On a small rise, at the highest point of the relinquishment, rested a marker: “SWC, SWQ, Sec. 29-97-72 W. 5th P.M.” Slater translated for
Micheaux: “The southwest corner of the southwest quarter of section twenty-nine, township ninety-seven, and range seventy-two, west of the fifth principal meridian.”

Nearby to the south could be glimpsed yet another budding town, the hilltop burg of Dallas. To the northwest about four miles was Gregory. All around was beautiful country and blue skies.

They headed back to Bonesteel, where Micheaux dreamed all night of his perfect relinquishment. The original claim had been drawn by a girl who lived across the Missouri, and the next day they set out to visit the girl and her parents. He had expected to pay as much as $1,800 for relinquished land, but now he recognized that he wouldn't have to pay that much for a claim as far west as Gregory. He dickered with the girl and her parents, getting the price slashed to $375. Then he dickered with Slater, the locator, knocking his two hundred dollar fee down to eighty.

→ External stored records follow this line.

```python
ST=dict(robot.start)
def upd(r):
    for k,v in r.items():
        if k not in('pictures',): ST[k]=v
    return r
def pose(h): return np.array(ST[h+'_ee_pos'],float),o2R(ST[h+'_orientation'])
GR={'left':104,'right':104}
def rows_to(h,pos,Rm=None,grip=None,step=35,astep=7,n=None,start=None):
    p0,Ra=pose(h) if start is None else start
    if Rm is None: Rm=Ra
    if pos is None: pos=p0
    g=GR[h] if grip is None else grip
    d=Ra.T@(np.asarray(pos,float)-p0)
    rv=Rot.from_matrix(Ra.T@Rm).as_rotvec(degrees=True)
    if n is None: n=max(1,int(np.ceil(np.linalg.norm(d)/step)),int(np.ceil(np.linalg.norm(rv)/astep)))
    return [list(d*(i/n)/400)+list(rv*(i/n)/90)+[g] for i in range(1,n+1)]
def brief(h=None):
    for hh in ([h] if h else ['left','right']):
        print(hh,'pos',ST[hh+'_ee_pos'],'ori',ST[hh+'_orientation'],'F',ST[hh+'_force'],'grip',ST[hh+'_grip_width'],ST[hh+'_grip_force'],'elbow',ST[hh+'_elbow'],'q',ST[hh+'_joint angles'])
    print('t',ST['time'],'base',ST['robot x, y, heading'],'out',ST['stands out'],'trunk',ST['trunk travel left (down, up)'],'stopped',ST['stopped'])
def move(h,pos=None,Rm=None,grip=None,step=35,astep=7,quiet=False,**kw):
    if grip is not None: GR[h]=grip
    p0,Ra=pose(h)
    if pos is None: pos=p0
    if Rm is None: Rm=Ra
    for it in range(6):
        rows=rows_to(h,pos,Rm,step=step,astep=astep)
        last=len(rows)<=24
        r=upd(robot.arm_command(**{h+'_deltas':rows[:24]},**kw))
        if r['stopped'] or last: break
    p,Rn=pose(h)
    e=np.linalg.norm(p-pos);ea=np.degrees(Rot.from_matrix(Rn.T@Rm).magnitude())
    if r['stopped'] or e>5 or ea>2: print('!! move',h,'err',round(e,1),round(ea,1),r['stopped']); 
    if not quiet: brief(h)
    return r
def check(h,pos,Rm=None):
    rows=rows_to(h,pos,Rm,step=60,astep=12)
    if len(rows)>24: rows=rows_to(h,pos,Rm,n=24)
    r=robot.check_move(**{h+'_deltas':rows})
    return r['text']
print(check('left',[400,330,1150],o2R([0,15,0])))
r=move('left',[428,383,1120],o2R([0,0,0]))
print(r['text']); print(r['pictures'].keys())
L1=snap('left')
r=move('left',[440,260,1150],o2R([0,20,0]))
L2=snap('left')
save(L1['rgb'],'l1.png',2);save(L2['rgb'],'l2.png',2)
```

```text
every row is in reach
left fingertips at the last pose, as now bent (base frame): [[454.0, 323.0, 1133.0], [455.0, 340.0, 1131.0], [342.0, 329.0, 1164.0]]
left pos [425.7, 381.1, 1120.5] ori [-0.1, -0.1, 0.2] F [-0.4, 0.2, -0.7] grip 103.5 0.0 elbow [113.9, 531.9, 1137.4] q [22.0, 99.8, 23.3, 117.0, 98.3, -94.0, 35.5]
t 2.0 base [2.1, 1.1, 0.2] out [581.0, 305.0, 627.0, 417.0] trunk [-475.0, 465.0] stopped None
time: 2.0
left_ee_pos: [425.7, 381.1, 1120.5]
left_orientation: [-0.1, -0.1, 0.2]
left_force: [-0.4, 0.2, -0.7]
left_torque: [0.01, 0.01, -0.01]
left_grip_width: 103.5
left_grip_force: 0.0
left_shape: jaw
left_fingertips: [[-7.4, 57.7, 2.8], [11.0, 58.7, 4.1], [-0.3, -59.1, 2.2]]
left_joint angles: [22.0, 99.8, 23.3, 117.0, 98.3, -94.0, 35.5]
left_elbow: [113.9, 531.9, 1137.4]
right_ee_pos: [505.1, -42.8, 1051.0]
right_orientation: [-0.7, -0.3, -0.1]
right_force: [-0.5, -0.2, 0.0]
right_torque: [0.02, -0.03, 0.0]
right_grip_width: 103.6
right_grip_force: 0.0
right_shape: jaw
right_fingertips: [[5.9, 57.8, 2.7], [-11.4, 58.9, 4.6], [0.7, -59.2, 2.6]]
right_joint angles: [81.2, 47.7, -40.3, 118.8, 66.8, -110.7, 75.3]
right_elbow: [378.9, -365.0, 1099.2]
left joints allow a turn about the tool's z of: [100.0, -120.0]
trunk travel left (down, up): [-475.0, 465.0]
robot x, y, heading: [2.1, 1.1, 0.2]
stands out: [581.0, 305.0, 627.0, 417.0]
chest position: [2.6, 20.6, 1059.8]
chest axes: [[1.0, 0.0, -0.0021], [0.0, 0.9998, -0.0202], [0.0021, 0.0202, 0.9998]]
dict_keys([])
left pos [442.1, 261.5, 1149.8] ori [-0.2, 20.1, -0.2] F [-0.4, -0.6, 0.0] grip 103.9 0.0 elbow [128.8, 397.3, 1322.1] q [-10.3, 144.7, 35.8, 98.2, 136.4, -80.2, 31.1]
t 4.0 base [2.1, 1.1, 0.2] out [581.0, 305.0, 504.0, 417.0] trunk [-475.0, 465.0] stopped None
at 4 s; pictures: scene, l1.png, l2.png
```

Micheaux paid the first installment of $160 on his 160 acres in Chamberlain on October 14, 1904. Then, because it was too late in the season to plant crops or build on the land, he returned to St. Louis.

 

From St. Louis he wrote to his erstwhile sweetheart Jessie in Murphysboro. Their correspondence had been intermittent of late, and Micheaux couldn't decide how he felt about the younger girl. But she was about to graduate from high school, and in her letters she hailed him as “grand and noble, as well as practical” for having invested in a relinquished homestead. He promised to visit her at Christmas.

After Teddy Roosevelt won the November 1904 presidential election, Micheaux took a Pullman job with a “special party, consisting mostly of New York capitalists and millionaires,” traveling from St. Louis down through the Southwest, crossing the Rio Grande at Eagle Pass, Texas, then cutting across central Mexico by way of Torreón, Zacatecas, Aguascalientes, Guadalajara, Puebla, and Tehauntapec. They sailed from Salina Cruz down the west coast to Valparaíso, Chile, heading inland to Santiago, and from there via the Trans-Andean railway to western Argentina.

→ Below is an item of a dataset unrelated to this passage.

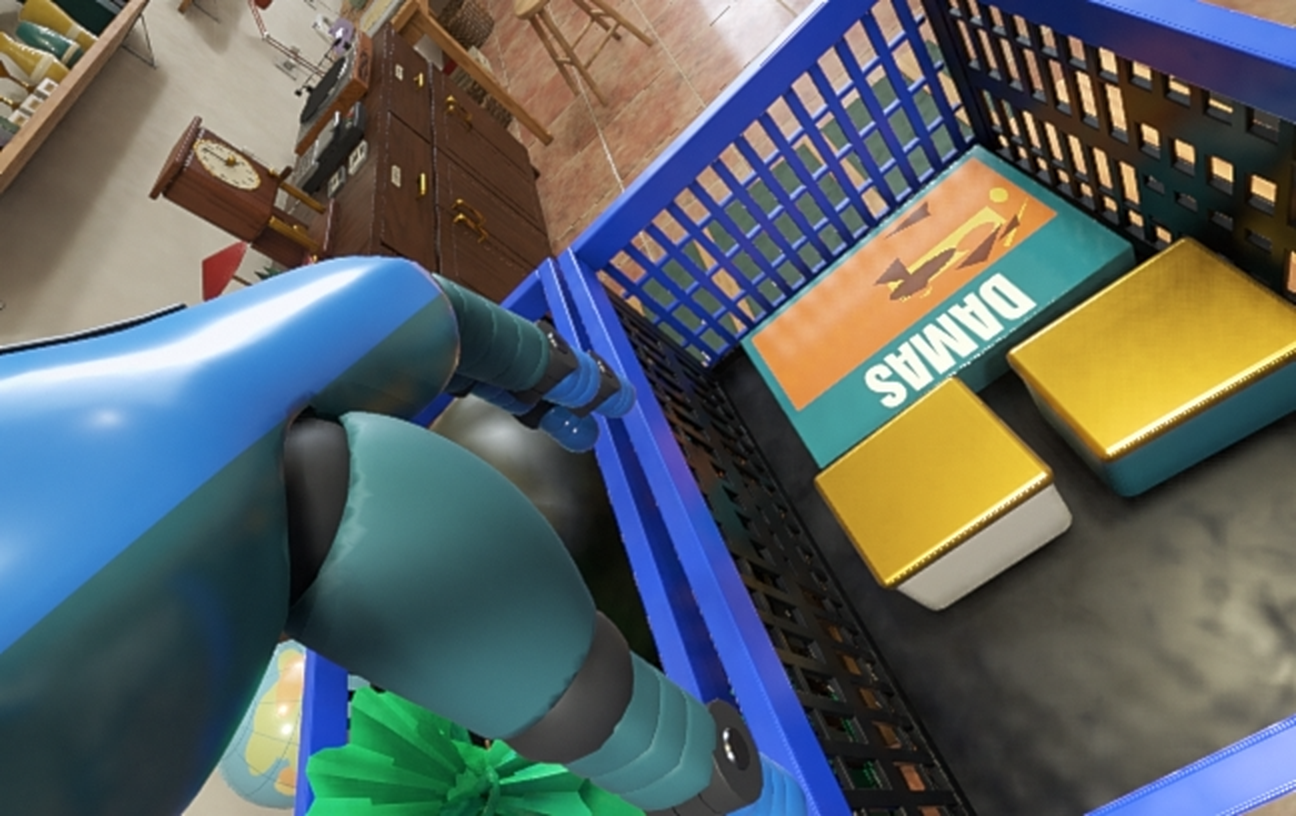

At Mendoza, they visited an ancient city that had been destroyed and rebuilt fifty years earlier after an earthquake and fire, but fears of the bubonic plague sweeping Brazil sent the party scurrying back to Valparaíso, where they promptly set sail for Salina Cruz. They spent time
originally intended for a tour of Argentina “snoopin' around the land of the Montezumas,” which was filled with “gaudy Spanish women and begging peons,” in Micheaux's words. Finally, after trekking into the highlands to visit the cathedrals of Cuernavaca, they headed north, passing through Puebla, San Luis Potosí, and Monterrey, en route to Laredo, Texas.

For a man with wanderlust, this was a high point of his life; though he would later boast of international travel in his film publicity, it's unlikely that Micheaux ever again traveled so freely or extensively outside U.S. borders. And there were other benefits to the trip: “I became well enough acquainted with the liberal millionaires and so useful in serving their families,” Micheaux wrote later, “that I made $575 on the trip, besides bringing back so many gifts and curiosities of all kinds that I had enough to divide up with a good many of my friends.”